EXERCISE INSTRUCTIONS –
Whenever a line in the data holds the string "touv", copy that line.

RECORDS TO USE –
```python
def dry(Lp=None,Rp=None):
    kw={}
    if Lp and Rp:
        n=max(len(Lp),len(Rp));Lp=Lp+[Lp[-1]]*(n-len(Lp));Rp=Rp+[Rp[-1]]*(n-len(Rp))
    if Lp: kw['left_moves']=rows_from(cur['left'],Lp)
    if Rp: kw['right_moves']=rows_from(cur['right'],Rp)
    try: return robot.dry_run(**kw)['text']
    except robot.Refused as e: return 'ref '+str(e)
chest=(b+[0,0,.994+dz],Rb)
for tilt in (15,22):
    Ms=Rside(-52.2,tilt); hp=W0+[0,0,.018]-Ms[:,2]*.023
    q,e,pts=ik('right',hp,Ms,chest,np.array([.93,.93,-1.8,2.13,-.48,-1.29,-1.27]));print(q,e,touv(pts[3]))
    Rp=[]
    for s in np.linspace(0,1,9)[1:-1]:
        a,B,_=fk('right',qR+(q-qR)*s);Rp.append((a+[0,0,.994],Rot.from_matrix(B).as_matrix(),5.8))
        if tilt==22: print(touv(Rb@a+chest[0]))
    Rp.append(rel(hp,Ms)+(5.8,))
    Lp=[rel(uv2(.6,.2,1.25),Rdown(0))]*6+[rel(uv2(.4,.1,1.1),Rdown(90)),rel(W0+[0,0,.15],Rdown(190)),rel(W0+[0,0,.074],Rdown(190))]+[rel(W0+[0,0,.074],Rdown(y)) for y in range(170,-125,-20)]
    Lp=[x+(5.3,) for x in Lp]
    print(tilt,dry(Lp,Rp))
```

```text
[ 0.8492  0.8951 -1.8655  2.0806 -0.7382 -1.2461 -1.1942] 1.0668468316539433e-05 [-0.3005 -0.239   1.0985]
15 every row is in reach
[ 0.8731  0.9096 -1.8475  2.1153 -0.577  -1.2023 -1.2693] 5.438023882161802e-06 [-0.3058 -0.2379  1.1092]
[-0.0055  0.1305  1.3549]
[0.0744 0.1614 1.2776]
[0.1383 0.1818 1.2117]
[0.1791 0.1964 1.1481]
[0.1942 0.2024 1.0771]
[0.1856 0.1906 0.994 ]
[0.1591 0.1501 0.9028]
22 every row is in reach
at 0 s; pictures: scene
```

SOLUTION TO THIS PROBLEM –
    q,e,pts=ik('right',hp,Ms,chest,np.array([.93,.93,-1.8,2.13,-.48,-1.29,-1.27]));print(q,e,touv(pts[3]))
        if tilt==22: print(touv(Rb@a+chest[0]))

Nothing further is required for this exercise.